The new service will also turn from the cost-per-click approach that has dominated in recent years, thanks to the growth of Google's search advertisement program and that of Yahoo's Overture unit.

Now, retailers can avoid committing to, say, a banner ad on the home page or in the apparel category for a year, and can instead negotiate for the right to have their ad appear for limited time during peak shopping seasons. With enough merchants, AOL claims that its overall revenue will not suffer. Those advertisers will also be given the chance to swap out their ads on short notice if they are not performing well, AOL executives said.

To attract more merchant revenue, both from featured advertisers and from smaller merchants who appear in the shopping search results, AOL is making the service available to non-AOL members.
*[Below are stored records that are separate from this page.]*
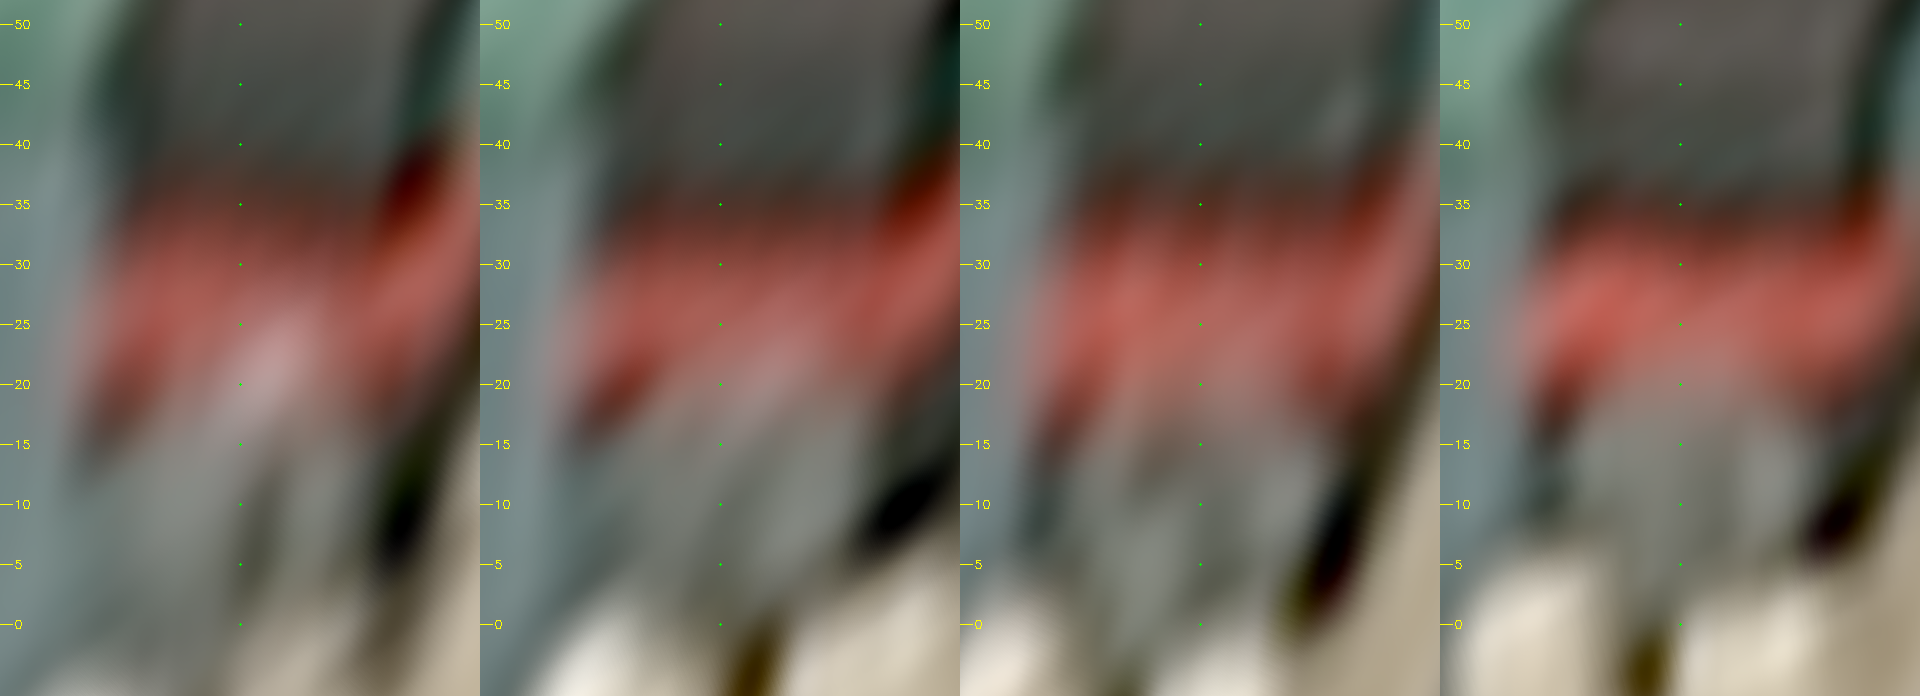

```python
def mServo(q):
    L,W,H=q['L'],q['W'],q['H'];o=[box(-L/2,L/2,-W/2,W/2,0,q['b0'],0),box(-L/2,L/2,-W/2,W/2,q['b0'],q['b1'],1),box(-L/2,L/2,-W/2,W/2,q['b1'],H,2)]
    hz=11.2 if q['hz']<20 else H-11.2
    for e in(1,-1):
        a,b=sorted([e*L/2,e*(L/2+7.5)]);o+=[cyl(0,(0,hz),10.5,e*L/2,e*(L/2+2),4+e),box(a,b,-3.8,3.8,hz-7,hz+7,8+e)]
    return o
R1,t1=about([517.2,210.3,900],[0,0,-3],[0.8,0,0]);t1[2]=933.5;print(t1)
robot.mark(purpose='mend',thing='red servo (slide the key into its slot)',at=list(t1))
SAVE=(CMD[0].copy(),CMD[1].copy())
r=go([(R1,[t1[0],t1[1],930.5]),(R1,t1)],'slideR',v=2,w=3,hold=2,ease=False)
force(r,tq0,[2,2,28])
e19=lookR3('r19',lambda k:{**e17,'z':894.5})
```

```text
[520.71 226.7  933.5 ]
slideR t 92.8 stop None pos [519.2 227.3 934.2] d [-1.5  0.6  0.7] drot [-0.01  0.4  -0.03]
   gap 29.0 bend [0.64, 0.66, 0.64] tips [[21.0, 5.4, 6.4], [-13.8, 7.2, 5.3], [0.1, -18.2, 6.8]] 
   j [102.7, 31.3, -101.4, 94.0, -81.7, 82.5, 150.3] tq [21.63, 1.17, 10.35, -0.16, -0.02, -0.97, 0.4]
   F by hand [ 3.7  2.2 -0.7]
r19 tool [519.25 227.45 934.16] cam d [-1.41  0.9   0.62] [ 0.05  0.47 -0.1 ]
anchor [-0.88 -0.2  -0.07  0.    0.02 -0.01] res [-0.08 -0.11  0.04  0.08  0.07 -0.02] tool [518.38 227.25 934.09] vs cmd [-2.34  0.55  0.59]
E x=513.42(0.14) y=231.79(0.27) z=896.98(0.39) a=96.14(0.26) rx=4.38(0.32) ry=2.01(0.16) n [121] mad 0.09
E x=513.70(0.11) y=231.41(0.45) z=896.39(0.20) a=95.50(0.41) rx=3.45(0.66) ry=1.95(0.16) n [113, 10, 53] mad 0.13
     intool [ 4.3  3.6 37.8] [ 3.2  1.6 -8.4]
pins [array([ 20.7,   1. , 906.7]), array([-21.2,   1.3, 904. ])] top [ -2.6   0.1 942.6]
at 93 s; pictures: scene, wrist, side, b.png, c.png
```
Ms. Freeman Evans, the Jupiter analyst, said: "This is a much more reasonable approach for AOL. It's basically brings them in line with the industry standard, so I can see them getting good traction with advertisers - especially because retailers want access to the AOL customer."

Indeed, while AOL has seen its subscriber base erode from a peak of 26.7 million in September 2002 to to 23.4 million last June as more users gravitate toward high-speed Internet services, retailers still covet the service's customers, because they tend to be more avid online shoppers than non-AOL users.

According to a March report by comScore, AOL members spent more than $15 billion online in the previous year - roughly 25 percent of overall online spending. And Ms. Freeman Evans said that more than two-thirds of AOL's members shopped online.

"That's a pretty high penetration," she said. "So it means a lot for AOL to enhance its shopping environment, which in the past was really not so great."